За пределами колоний также росло давление и стимул к изучению европейских иностранных языков. Китайское государство, которое в эпоху Цин официально было трехъязычным (китайский, маньчжурский, монгольский), никогда не считало нужным поощрять изучение европейских языков. Парадоксально, но именно этим объясняется высокая лингвистическая компетенция миссионеров-иезуитов в период раннего Нового времени, настолько высокая, что многие из них выступали в качестве переводчиков цинского императора при контактах с эмиссарами из России, Португалии, Нидерландов или Великобритании. Но поскольку бывшие иезуиты, оставшиеся в Китае после упразднения их ордена в Европе, не владели английским языком, британские посланники, установившие в 1793 г. первые дипломатические контакты, в ряде случаев могли общаться только посредством предварительного перевода на латынь в пользу иезуитов. Когда после 1840 г. потребовалось вести более серьезные переговоры, таких посредников уже не было. В Китае изначально отсутствовал персонал, обученный языкам, - еще один недостаток в общей асимметрии между Китаем и Западом, и император долгое время придерживался старой цинской политики, максимально затруднявшей изучение китайского языка иностранцами.
В Османской империи изучение европейских языков также не поощрялось вплоть до XIX века. Но после 1834 г. (сопоставимая китайская дата - 1877 г.), когда Возвышенная Порта начала создавать постоянные дипломатические представительства в главных европейских столицах, некоторые из ведущих реформаторов Танзимата познакомились с иностранными языками и зарубежными странами, работая дипломатами за границей. Новая властная элита эпохи Танзимата рекрутировалась не столько из армии и улама (духовенства, получившего юридическое образование), сколько из Бюро государственных переводов и канцелярий посольств. В Китае же цинское правительство изменило курс только после поражения во Второй опиумной войне в 1860 году. Уже через два года в Пекине была основана переводческая школа Тунвэньгуань - первое учебное заведение западного типа, в задачу которого входило обучение англоязычных специалистов и перевод технической литературы с Запада (что было не так уж сложно, учитывая, что, как и в Турции несколькими десятилетиями ранее, большая часть лексики сначала должна была быть создана на языке назначения). Даже некоторые из крупных государственных арсеналов и верфей, появившихся в этот период, имели при себе языковые отделы. Однако наиболее важным каналом передачи языка были миссионерские школы и университеты. На Парижской мирной конференции 1919 г. Китай выставил молодую гвардию способных дипломатов, которые поражали окружающих своим знанием иностранных языков.

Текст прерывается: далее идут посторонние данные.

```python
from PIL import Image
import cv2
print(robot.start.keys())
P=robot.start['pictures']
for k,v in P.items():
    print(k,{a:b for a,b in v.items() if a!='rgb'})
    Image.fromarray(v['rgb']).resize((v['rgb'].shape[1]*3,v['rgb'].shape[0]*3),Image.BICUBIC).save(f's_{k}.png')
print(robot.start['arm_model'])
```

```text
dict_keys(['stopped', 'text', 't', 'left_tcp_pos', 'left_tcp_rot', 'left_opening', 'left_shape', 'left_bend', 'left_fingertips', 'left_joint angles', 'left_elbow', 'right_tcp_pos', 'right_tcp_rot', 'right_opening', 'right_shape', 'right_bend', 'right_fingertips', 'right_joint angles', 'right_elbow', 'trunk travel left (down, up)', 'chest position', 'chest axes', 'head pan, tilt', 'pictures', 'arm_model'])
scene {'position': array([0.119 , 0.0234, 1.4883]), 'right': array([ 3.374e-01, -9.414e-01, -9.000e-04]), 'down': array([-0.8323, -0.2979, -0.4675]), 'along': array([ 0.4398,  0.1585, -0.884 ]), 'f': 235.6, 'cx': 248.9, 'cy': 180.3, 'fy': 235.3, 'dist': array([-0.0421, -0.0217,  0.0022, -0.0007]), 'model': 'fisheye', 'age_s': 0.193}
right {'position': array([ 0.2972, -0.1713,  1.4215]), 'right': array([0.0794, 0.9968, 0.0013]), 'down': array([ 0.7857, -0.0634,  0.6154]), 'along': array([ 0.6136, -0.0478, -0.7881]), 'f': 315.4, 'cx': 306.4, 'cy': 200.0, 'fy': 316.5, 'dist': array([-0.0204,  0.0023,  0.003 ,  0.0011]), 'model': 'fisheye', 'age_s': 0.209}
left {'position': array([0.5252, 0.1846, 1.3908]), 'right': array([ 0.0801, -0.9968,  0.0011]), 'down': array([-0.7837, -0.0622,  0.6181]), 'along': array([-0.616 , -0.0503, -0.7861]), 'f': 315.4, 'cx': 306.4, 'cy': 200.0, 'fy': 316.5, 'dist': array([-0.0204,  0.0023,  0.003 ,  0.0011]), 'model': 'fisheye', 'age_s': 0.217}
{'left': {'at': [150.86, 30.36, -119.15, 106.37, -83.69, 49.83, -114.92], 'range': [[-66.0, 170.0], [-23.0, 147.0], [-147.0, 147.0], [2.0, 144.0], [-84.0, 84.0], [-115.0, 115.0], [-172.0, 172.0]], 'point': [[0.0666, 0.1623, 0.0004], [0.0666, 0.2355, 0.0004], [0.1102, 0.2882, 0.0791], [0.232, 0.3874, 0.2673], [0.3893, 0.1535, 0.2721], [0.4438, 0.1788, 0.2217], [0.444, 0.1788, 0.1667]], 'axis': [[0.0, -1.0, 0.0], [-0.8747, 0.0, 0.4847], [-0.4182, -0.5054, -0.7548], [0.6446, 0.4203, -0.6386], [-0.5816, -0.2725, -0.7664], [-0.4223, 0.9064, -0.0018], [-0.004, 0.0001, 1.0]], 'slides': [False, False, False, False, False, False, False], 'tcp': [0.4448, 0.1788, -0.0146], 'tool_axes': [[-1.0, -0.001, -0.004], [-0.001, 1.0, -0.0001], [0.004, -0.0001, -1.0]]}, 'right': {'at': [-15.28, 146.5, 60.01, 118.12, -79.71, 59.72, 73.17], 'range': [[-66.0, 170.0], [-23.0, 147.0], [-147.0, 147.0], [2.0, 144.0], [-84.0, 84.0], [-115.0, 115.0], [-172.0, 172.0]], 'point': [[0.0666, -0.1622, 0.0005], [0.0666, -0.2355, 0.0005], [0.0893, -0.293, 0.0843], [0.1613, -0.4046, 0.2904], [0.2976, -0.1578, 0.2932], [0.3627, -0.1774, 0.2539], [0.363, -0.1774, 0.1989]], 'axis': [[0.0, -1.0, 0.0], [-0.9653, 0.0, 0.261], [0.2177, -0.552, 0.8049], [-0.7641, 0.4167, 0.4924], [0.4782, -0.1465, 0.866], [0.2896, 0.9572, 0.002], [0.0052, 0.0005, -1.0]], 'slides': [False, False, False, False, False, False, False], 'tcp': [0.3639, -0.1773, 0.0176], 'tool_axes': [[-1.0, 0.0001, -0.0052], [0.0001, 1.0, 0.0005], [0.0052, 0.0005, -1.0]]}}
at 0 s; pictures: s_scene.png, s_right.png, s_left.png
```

В Японии, где классический китайский оставался самым престижным языком образования вплоть до конца эпохи Токугава, за контакты с голландцами в Нагасаки отвечали специализированные иерархии переводчиков; мир подлинной учености не имел с ними практически ничего общего. Именно через это игольное ушко голландской торговли, только с официального одобрения, европейские знания попадали на закрытый архипелаг. Только после 1800 г. японскому правительству стало ясно, что голландский язык - не самый важный европейский язык, и теперь все больше усилий прилагалось к переводу с русского и английского. С XVII в. японцы были знакомы и с переводами западных научных и медицинских текстов на классический китайский язык, выполненными иезуитами в Китае с помощью местных ученых; "Голландские исследования" (rangaku), в которых научные материалы занимали видное место с 1770-х годов, были не единственным путем передачи западных знаний в Японию. Но в конечном счете более интенсивное внедрение этих знаний в период Мэйдзи стало возможным только благодаря тому, что помимо привлечения западных специалистов более планомерно велась работа по развитию переводческих навыков у самих японцев.